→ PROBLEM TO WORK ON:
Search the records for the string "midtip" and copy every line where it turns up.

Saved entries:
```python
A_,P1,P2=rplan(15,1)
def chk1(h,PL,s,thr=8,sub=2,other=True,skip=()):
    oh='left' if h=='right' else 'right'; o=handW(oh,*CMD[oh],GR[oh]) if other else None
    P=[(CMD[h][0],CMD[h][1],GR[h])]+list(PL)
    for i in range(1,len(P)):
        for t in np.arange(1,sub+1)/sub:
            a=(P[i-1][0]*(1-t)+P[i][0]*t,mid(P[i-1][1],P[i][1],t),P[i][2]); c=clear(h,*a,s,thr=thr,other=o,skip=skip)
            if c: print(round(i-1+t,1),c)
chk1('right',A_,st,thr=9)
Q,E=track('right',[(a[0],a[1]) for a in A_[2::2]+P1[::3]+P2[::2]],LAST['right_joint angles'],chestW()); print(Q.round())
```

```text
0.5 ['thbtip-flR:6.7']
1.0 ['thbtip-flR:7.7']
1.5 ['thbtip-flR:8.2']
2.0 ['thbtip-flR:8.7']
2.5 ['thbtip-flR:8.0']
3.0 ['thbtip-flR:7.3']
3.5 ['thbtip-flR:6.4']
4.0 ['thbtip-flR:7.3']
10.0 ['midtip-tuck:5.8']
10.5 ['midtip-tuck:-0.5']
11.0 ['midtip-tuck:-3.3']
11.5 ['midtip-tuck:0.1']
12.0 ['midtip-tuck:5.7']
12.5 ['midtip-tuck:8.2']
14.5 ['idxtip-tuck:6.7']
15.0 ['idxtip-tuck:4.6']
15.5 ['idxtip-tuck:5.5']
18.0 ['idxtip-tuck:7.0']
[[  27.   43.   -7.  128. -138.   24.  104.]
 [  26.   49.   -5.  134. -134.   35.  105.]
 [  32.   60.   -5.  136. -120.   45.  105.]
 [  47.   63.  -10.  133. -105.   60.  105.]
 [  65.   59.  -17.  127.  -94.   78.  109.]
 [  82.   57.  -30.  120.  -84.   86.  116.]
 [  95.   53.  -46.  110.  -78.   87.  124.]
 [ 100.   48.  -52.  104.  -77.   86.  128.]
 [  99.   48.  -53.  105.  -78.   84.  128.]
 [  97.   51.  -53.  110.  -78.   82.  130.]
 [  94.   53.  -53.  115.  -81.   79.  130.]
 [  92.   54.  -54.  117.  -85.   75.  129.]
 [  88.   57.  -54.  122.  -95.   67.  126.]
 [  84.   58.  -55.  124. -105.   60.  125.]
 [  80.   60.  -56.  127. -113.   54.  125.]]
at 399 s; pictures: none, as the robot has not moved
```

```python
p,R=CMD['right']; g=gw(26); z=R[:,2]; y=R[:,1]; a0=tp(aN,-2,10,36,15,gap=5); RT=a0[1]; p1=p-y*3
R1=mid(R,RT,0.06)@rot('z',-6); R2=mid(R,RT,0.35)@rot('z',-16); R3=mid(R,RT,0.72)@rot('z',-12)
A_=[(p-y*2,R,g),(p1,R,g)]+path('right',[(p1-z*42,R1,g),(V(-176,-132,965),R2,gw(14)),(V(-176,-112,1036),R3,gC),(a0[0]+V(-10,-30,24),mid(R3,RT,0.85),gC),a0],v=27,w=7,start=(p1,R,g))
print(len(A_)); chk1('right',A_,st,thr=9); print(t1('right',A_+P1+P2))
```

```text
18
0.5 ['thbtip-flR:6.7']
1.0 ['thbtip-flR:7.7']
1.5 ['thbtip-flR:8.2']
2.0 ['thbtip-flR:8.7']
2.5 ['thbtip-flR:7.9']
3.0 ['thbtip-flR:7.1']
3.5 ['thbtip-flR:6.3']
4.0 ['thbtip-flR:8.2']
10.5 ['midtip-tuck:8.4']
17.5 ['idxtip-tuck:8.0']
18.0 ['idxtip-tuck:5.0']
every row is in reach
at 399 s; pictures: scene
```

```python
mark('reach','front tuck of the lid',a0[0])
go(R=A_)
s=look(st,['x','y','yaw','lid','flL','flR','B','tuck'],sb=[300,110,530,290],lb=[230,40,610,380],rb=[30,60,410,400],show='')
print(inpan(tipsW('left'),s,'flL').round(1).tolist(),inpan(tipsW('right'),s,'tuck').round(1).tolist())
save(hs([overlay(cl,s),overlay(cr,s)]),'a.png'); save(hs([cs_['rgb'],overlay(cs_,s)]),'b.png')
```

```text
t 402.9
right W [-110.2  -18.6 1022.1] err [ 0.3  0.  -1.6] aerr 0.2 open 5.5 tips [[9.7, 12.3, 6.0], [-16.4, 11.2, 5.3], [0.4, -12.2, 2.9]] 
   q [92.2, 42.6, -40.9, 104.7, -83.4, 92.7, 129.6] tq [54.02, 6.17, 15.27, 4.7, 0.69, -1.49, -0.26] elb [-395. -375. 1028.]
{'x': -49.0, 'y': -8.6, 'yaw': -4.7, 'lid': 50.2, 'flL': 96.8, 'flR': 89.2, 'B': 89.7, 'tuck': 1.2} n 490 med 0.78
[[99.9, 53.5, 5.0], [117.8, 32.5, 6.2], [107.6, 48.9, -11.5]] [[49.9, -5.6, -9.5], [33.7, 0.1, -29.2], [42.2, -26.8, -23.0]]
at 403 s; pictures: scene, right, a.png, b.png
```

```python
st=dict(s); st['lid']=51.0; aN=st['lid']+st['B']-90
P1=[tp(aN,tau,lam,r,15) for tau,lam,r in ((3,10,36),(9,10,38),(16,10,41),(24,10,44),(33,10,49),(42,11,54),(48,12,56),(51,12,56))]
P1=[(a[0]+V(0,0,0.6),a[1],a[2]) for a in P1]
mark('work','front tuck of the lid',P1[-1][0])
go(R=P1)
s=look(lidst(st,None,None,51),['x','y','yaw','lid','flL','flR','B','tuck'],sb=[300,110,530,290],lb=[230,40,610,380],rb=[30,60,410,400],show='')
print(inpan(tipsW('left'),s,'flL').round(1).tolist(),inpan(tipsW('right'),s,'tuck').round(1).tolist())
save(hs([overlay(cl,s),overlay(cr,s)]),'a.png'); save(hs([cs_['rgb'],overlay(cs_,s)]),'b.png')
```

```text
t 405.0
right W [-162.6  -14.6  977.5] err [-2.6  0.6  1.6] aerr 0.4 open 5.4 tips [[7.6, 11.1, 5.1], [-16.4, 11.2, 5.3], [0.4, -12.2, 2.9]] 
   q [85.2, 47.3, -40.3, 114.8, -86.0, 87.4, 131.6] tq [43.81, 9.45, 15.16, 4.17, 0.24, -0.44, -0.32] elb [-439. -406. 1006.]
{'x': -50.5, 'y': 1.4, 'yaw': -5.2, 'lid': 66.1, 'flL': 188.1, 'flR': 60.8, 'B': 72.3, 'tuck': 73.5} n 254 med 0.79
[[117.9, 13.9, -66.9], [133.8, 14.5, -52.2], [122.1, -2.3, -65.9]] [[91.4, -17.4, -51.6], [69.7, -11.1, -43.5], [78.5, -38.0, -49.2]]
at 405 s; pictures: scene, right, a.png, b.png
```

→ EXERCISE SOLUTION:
10.0 ['midtip-tuck:5.8']
10.5 ['midtip-tuck:-0.5']
11.0 ['midtip-tuck:-3.3']
11.5 ['midtip-tuck:0.1']
12.0 ['midtip-tuck:5.7']
12.5 ['midtip-tuck:8.2']
10.5 ['midtip-tuck:8.4']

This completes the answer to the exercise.